Milele's Archive

Tuesday, March 15, 2022

Black Youth in Pale spaces (Systematic trauma)

It is 2022 and we are still surviving, thriving, reclaiming and healing from centuries of cultural warfare globally.  

Many of us are embracing therapy and other healing practices to ensure we are mentally, physically and spiritual healthy as we live "Our best lives". Everywhere we go someone is "unpacking" an issue in order to improve their mental health.  Many times we focus on interpersonal relations as the cause of our trauma but don't focus on the larger overarching systematic aspects. We work to create "safe spaces" in an world designed by PWNC (People with no color) to be unsafe for People**

Franz Fanon said in White Skin Black Masks that "..A normal Negro child, having grown up in a normal Negro family, will become abnormal on the slightest contact of the white world."

With that in mind we will be addressing the systematic trauma (trauma being our emotional response to a distressing experiences) for Black youth in Pale spaces.

Desegregation school programs are extremely harmful to our youth currently and have been harmful to young people for decades. Those systems took us out of the safety of our homes and communities and put us in the belly of the beast. We had to adopt to their way of speaking, dressing, eating, thinking and living to be "successful". That adaptation and success meant denying, judging and suppressing our family and cultural practices.

 


In these programs we spent the majority of our waking hours traveling to and from and being inside their schools and communities.  Most productive hours of our days were spent away from our homes were we were comfortable, families who loved us and communities built by and for us. This separation caused disconnects between our people and pulled funds, resources, skills and talent from our communities. 

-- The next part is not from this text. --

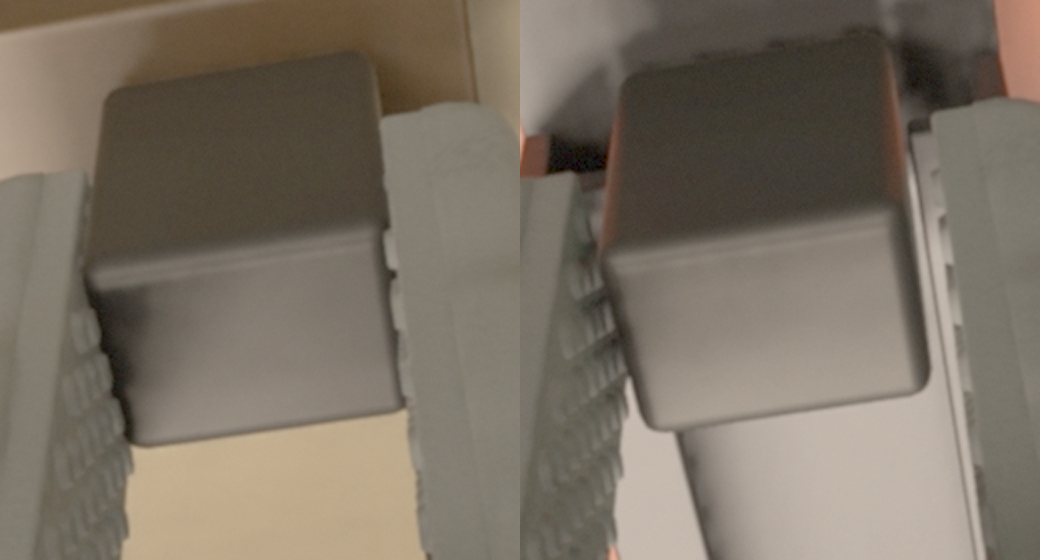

It was/is a systematic way to control academic advancement while appearing to do good.  White schools got more funding and resources for "accepting" millions of new young people without having to use the resources to accommodate the people they were bringing in. Our young people were forced to assimilate to foreign culture without even understanding what was happening to them.  Parents were forced to choose between thriving schools with excellent facilities with unloving, unwelcoming  environments for their children and culture or run down schools with poor facilities. Though we had some Schools of our own we did not receive the same support or resources. 

Children found themselves not fitting where they were shipped to because of their Blackness and also being disconnected from their communities because they adapted so much whiteness for survival. Children begin to deny or demean their family/cultural practices and tradition as a means of survival in the spaces they spent most of their time. Our families begin to conflict more because of the aspects of white culture that was being brought into our homes and minds. Adults found themselves having to to explain, justify and defend their family/cultural practices and traditions to children being taught externally to challenge and deny it. Though many families worked through the issues because of the love we have for each other it still caused harm, distance and judgement for our adults and youth.

As children we experienced cultural shaming, linguistic suppression, social isolation, combative authority figures, classism, colorism and so much more emotional abuse daily as their bodies, minds and spirits were developing.  Everything about us as people was contrary to the spaces we were in yet we... we had to adopt, adjust and keep moving forward. We developed many mental and social issues as children because of this that went unaddressed and misunderstood.


Many of us had healing or comfort  in going to HBCUs (Historically Black College or University)  or joining Black focused clubs, organizations and unions in PWI (Predominately white institution) however the long term emotional impact of being in foreign spaces and treated as less than or being given pet status still causes us unrecognized trauma.

Despite Obstacles, Black Colleges Are Pipelines to the Middle Class, Study  Finds. Here's Its List of the Best.
As we embrace therapy designing for us and other avenues for healing we must understand and factor the impact of systematic trauma and how to recover from that. Hopefully examining these elements that are often swept under the rug will help us heal, reconnect to ourselves, families and culture.  Most importantly we have to understand the cause and source of our trauma to heal.



How did going to PWI impact you in your youth?  How does the impact manifest in you life and relationships today?